然后如果不允许手动控制或者高度控制,基本就可以锁定是手动模式了,就把reset_yaw_sp置0,下次进入可以重置航向。
然后如果是_control_mode.flag_control_offboard_enabled模式并且不允许位置、速度、加速度控制,就不发布期望姿态,否则就开始发布期望姿态。
最后,计算标志位reset_int_z_manual。
if (_manual.gear_switch == manual_control_setpoint_s::SWITCH_POS_ON &&
!_vehicle_land_detected.landed) {
_att_sp.landing_gear = 1.0f;
} else if (_manual.gear_switch == manual_control_setpoint_s::SWITCH_POS_OFF) {
_att_sp.landing_gear = -1.0f;
}
_att_sp.timestamp = hrt_absolute_time();
} else {
reset_yaw_sp = true;
_att_sp.yaw_sp_move_rate = 0.0f;
}
/* update previous velocity for velocity controller D part */
_vel_prev = _vel;
/* publish attitude setpoint
* Do not publish if offboard is enabled but position/velocity/accel control is disabled,
* in this case the attitude setpoint is published by the mavlink app.

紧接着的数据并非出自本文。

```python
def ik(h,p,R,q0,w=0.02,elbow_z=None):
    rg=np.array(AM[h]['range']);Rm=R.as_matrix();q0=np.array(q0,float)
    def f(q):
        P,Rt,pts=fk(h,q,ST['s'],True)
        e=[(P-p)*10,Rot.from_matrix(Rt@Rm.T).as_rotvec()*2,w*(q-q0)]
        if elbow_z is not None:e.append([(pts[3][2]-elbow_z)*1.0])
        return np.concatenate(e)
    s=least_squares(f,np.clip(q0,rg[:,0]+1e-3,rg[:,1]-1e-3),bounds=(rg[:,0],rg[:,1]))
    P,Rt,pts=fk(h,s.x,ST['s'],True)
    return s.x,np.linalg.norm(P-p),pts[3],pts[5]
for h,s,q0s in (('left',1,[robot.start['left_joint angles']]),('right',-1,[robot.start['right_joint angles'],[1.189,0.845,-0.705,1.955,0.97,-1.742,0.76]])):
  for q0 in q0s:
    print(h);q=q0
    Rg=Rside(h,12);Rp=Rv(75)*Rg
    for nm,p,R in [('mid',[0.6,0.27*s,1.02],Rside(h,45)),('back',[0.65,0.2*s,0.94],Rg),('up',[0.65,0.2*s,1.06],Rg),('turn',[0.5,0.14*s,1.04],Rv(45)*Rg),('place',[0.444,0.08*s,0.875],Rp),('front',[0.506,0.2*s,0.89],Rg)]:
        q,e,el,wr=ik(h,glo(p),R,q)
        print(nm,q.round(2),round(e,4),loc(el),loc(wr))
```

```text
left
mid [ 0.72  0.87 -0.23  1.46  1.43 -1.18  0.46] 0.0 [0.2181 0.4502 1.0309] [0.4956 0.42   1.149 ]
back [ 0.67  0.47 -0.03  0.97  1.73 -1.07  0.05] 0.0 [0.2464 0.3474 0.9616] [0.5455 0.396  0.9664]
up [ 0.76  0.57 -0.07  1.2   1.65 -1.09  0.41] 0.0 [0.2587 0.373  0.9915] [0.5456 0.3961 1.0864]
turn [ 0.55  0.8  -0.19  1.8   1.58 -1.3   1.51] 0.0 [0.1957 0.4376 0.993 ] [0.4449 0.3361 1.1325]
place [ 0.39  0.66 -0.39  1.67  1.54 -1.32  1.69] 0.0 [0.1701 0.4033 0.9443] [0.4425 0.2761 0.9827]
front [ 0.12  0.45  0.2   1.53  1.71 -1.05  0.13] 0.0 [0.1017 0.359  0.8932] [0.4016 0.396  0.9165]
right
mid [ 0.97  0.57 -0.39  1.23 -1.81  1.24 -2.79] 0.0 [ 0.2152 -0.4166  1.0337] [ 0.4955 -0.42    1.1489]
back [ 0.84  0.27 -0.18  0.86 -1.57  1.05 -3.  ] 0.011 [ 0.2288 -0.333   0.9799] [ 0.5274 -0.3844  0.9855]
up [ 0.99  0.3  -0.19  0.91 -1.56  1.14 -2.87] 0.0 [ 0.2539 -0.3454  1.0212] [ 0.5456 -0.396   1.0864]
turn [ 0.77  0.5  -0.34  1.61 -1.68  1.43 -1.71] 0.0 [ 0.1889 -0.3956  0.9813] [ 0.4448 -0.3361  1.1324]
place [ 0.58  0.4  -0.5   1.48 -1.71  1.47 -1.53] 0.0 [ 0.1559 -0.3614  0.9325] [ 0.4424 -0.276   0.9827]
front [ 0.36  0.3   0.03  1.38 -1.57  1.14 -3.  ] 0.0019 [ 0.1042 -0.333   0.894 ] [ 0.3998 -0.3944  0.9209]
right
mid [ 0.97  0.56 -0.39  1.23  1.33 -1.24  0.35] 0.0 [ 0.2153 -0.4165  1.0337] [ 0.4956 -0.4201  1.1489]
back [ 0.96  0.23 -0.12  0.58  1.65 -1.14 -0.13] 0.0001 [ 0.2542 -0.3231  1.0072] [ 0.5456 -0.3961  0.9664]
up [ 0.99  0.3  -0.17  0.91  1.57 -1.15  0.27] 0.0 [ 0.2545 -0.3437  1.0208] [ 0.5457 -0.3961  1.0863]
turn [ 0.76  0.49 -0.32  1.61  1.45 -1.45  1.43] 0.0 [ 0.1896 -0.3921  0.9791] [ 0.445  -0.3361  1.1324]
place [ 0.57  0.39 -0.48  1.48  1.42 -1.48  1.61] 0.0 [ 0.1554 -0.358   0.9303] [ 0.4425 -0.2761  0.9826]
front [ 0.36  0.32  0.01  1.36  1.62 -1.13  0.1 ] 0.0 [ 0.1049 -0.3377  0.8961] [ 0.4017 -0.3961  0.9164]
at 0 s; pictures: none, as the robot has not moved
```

Also do not publish
* if the vehicle is a VTOL and it's just doing a transition (the VTOL attitude control module will generate
* attitude setpoints for the transition).
*/
if (!(_control_mode.flag_control_offboard_enabled &&
!(_control_mode.flag_control_position_enabled ||
_control_mode.flag_control_velocity_enabled ||
_control_mode.flag_control_acceleration_enabled))) {
if (_att_sp_pub != nullptr) {
orb_publish(_attitude_setpoint_id, _att_sp_pub, &_att_sp);
} else if (_attitude_setpoint_id) {
_att_sp_pub = orb_advertise(_attitude_setpoint_id, &_att_sp);
}
}
/* reset altitude controller integral (hovering throttle) to manual throttle after manual throttle control */
reset_int_z_manual = _control_mode.flag_armed && _control_mode.flag_control_manual_enabled
&& !_control_mode.flag_control_climb_rate_enabled;
}